From
http://www.forbes.com/2001/03/06/0306finance.html
Beating Tax Court
Shira J. Boss,
Forbes.com, 03.06.01, 7:00 AM ET
NEW YORK - Last year a writer went to the U.S. Tax Court and argued that he should be able to write off payments to prostitutes as research for a book. The Court ruled that this particular tab was a personal rather than business expense. But the Court did allow him to write off travel expenses for book research, something that the Internal Revenue Service had disallowed.
A commercial airline pilot represented himself in Tax Court after the IRS disallowed a deduction for haircuts and shoe shines.

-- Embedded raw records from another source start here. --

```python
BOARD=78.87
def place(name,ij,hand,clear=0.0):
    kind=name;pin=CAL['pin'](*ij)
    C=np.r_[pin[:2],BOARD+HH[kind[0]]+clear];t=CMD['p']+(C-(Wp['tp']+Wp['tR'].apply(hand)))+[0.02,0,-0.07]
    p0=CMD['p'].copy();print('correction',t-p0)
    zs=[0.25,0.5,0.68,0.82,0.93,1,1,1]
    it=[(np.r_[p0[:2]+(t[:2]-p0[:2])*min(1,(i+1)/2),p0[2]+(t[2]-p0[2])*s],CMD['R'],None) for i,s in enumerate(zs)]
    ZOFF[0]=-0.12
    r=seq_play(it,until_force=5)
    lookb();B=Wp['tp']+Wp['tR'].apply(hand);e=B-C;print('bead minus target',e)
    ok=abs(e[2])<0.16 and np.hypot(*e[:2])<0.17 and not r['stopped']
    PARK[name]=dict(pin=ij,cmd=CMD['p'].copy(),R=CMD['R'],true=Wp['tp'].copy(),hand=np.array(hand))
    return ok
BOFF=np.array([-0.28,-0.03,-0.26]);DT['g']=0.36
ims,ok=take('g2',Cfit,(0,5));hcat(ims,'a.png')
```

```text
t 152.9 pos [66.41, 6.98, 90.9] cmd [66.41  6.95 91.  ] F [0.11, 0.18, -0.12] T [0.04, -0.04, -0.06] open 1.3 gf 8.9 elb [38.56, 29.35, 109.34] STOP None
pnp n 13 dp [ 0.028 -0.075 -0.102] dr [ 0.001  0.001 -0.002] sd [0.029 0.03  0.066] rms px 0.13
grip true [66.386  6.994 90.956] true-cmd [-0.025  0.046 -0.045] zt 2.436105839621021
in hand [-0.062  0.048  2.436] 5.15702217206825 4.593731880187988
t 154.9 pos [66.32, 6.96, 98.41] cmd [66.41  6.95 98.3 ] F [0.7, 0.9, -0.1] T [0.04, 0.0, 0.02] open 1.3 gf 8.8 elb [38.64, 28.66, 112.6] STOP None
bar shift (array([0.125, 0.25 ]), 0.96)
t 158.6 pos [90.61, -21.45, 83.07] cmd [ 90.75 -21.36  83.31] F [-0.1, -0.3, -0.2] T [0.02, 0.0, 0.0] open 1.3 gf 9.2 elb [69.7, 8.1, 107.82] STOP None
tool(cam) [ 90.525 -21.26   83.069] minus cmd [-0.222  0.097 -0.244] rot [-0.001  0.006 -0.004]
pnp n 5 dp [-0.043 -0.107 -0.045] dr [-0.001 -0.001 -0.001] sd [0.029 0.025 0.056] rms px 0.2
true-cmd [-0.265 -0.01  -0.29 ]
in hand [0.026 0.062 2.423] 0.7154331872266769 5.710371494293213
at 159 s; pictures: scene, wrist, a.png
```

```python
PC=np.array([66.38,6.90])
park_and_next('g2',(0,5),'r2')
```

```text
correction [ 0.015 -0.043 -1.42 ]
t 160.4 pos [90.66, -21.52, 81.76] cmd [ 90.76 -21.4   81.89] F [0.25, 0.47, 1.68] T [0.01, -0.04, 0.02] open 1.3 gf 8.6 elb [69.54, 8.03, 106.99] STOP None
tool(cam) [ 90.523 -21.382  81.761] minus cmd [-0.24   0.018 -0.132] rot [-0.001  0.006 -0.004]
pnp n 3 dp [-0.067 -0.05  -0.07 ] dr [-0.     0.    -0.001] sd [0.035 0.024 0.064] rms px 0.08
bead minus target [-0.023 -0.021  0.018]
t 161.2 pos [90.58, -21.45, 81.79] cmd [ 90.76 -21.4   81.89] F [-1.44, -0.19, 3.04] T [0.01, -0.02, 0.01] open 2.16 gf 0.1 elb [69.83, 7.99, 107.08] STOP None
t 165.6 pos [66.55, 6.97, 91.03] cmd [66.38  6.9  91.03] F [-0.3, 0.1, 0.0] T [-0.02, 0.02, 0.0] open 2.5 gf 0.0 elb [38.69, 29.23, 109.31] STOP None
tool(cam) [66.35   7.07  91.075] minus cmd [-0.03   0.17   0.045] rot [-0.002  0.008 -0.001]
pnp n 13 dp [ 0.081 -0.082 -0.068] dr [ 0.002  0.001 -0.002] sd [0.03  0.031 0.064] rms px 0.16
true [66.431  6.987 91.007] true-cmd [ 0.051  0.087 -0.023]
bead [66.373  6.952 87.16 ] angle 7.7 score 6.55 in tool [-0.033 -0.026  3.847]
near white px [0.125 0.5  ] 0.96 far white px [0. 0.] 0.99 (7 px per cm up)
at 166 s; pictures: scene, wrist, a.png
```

He lost the point on the haircuts, but the Court ruled that shoe shines were part of the cost of keeping up a uniform, which is a deductible expense.
Also, an excerpt from a search of Federal Tax Cases (this could be the one referenced in the Forbes article, I'm not sure):
MICHAEL C. TOTIN AND DANA E. TOTIN, Petitioners v. COMMISSIONER OF INTERNAL REVENUE, Respondent
Docket No. 9164-83.
UNITED STATES TAX COURT
T.C. Memo 1984-603; 1984 Tax Ct. Memo LEXIS 66; 49 T.C.M. (CCH) 122; T.C.M. (RIA) 84603
November 20, 1984.
[...]
Even if substantiated, the cost of haircuts and razor blades is not deductible. In Fryer v. Commissioner, T.C. Memo. 1974-26, this Court held that the cost of a commercial airline pilot's haircuts was a nondeductible personal expense, even though airline regulations required pilots to have haircuts on a regular basis. Similarly, the cost of the boots is not deductible as they are suitable for personal or private wear. See, e.g., Donnelly v. Commissioner, 262 F.2d 411 (2d. Cir. 1959), affg. 28 T.C. 1278 (1957); Yeomans v. Commissioner, 30 T.C. 757 (1958).